Tips for Parents
Six Tips for Ensuring Second Language Learning Success for Kids
Learning a second language in early childhood offers a lifetime of benefits for a child. Research shows that learning a second language at an early age has positive effects on a child’s intellectual growth and cognitive development. It sharpens a child’s overall literacy skills and helps the child develop a greater sensitivity to language, a better ear for listening, and a stronger appreciation for other cultures.
To ensure early second language learning success, parents and teachers should:
- Expose children to a second language early when the brain is most receptive to language development. Research shows that an ideal “window of opportunity” for language learning occurs in early childhood. During this period, with sufficient exposure, children can learn a second language just as naturally as their first and with native-like fluency.
- Skip the translation! While parents may be tempted to translate words into and out of English when teaching a second language, translation can actually delay a child’s acquisition of a second language. Skipping the translation stage is the key to fluency. Children can achieve fluency more quickly and more permanently by learning words directly from images and context. Here’s why!
- Teach children a second language using “immersion.” Leading language experts have demonstrated that complete immersion in the second language (i.e. speaking and hearing only the second language for a period of time) is the most efficient and effective way to get children thinking and speaking a second language.
- Expose children to a second language as spoken by native speakers. Children who are exposed early to a second language can develop a native-like fluency that adults and older children can never match. Parents who are not native speakers themselves can expose their children to the sounds of a native speaker through language classes, videos, and music.

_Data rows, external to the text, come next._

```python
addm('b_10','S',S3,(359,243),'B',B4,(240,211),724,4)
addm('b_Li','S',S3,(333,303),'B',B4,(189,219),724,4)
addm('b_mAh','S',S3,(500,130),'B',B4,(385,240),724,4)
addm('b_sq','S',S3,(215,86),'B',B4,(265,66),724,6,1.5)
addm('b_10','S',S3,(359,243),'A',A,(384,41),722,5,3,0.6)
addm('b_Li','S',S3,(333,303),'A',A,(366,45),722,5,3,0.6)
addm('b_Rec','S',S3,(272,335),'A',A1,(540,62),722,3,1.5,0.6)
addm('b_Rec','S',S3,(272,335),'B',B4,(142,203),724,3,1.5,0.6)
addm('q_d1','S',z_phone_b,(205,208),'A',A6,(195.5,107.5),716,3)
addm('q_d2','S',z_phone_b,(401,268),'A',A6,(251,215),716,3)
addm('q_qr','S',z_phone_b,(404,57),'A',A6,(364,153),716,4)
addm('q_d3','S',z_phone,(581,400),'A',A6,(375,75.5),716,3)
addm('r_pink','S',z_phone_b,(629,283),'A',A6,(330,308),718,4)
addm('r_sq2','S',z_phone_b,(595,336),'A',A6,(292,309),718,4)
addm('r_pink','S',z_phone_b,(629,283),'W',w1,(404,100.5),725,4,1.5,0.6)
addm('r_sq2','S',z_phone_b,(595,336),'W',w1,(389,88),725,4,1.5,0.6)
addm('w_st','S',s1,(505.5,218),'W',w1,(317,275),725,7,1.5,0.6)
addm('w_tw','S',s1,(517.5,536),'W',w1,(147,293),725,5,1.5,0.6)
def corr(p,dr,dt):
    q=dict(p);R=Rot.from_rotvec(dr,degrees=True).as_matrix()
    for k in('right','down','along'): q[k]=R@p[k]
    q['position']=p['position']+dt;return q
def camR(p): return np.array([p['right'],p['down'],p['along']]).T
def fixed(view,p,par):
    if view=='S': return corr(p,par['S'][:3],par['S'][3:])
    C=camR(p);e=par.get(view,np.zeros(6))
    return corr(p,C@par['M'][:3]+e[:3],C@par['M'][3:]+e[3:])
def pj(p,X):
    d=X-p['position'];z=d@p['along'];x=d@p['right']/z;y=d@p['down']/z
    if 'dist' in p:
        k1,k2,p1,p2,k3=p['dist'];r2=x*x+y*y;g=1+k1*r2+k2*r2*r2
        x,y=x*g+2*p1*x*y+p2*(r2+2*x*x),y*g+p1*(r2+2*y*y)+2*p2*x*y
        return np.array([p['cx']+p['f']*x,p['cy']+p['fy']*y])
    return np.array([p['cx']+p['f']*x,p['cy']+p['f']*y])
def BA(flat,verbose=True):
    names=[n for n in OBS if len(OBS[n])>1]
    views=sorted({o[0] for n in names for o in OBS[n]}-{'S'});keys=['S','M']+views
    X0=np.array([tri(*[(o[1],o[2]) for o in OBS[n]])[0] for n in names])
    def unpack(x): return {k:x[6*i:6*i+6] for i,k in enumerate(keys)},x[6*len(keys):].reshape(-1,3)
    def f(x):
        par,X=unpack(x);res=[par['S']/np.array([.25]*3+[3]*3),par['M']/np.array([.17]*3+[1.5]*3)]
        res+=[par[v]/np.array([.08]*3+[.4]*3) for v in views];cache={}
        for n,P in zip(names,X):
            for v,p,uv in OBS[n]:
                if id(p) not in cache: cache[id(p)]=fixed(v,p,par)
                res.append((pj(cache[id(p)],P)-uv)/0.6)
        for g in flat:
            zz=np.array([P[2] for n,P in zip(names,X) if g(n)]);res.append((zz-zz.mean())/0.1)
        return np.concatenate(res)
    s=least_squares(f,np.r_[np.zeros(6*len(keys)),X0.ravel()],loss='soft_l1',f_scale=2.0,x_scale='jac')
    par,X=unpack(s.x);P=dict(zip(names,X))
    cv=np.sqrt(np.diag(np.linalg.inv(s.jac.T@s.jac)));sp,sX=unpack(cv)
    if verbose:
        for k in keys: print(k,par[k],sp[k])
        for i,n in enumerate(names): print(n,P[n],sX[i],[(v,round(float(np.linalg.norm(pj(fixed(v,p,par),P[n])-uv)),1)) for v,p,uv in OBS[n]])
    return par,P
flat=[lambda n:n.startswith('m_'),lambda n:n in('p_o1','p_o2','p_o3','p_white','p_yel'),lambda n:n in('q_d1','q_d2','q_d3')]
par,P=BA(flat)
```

- Repetition is the key to language learning. Children need to be exposed to words repeatedly to gain mastery of them. Ideally, children should be exposed to similar words in different contexts (e.g. through songs, skits, poems, and stories) to build and reinforce the vocabulary.
- Offer an immersion program that is compelling and kid-friendly! Whether introduced in the classroom, at home, or on video, a good language program should be able to entertain and educate young learners with themes, songs, stories and characters that are uniquely appealing to children. Captivating children’s interest is essential to creating an environment that promotes an enjoyable and effective learning experience for children.